The impossibility of recounting your Christian experience makes an idea about recount very susceptible to criticism. After all, when King David took an unnecessary census in the Old Testament, look at what followed behind that. Recounting is not that kind of taking a census. Rather, recounting is looking realistically at what has taken place, in terms of the many and various things that you can actually recall and recount. 

These things have developed you into the kind of disciple maker that you are today. If you are not a disciple maker, recounting will sometimes give you that deep breath that says, “These things has my Lord Christ done for me. How dare I not listen to His command to make disciples?” It can be a centering kind of objective. 

The other thing about recounting that we want to get out of the way at the front end is that this is not just remembering. Remembering is sweet—it has the flavors of the event, the ideas in the event, the people in the event. Recounting has Christ in the event. You see Jesus moving and walking in your life; you actually see Jesus, if you will, among the lampstands that represent the potential ministry of your life. 

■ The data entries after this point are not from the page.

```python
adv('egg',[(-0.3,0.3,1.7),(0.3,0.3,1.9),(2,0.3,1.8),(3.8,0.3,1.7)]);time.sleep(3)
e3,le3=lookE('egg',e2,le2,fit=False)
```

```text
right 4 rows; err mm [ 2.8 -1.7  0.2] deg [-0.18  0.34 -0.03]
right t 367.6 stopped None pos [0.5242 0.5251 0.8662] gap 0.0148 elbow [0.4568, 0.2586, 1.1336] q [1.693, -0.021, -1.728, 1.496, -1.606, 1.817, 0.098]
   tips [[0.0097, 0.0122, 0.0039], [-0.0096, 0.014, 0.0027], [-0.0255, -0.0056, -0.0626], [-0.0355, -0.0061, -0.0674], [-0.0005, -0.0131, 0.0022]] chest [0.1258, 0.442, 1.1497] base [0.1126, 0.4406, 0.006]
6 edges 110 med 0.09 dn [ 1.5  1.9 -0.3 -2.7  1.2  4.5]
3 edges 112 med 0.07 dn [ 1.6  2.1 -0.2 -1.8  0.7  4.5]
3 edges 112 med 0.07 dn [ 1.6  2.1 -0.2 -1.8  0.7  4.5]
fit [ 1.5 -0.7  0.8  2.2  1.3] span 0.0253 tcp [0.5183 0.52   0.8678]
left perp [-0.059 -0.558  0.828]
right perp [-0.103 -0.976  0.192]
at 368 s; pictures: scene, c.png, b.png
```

That’s how John saw Him—amongst the church, in the church, being involved with the church. And that’s how I believe we would properly interpret what John says about his encounter with Jesus on the Isle of Patmos, and how it changed him. Christ had a mission for him that John wasn’t aware of: He wanted him to write letters to the churches. 

It would be hard to do that on an island like Patmos—a mining island. I’m not sure there was a lot of papyri laying around to be used. So in some sense, my belief is either Pastor Gallaty, Robby Gallaty of Long Hollow Church, is correct, and Revelation was written prior to the Patmos event—I don’t know, perhaps in 65 AD, perhaps after the destruction of the temple—I don’t know, I simply don’t know. 

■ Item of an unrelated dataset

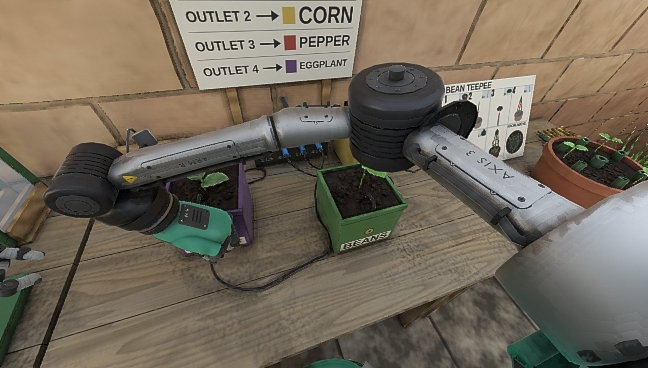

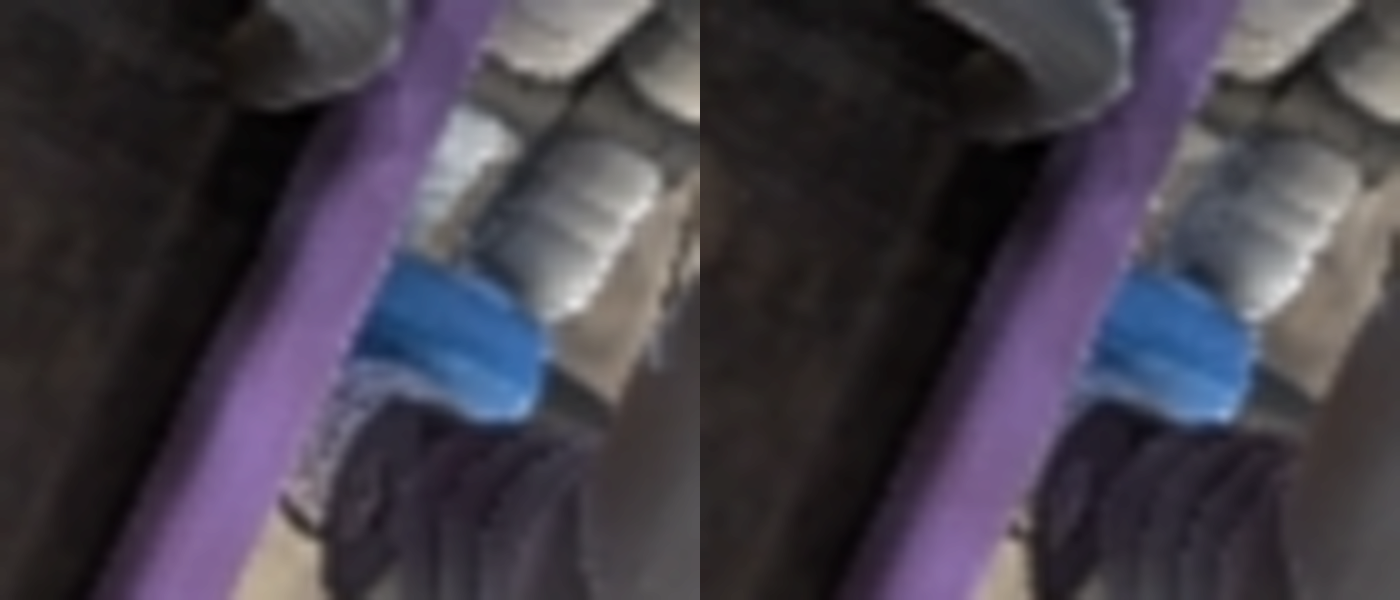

Or it could be split: it could have been written earlier, and then he was exiled to Patmos, and when he returned to Ephesus, he recalled those things rather. But I don’t know. There’s a group of folks who favor the latter writing, around 96 AD, and John would have been a very old fellow by then. We don’t know. You can’t really, I don’t think, necessarily pin down with any accuracy from the Bible, front scripture relating to scripture, when Revelation was actually penned. 

This much I know: if Pastor Gallaty is correct, it makes a lot of sense. Because then, interpreting Revelation forward, it makes perfect sense that at the end John would display the Kingdom of God as he does, and that he would insist that none of the meanings of the words in this text need to be changed. Because you do have to change some of the meanings of the words in dispensationalism in order to follow along with a later-day writing and that kind of thing. We’re not going to get into that. That’s not recounting. But John may have been recounting. And my encouragement to you is to recount. Don’t get all melodramatic in recounting, but rather try to be accurate. Accuracy in recounting will show you that Christ has indeed walked in your Christian life.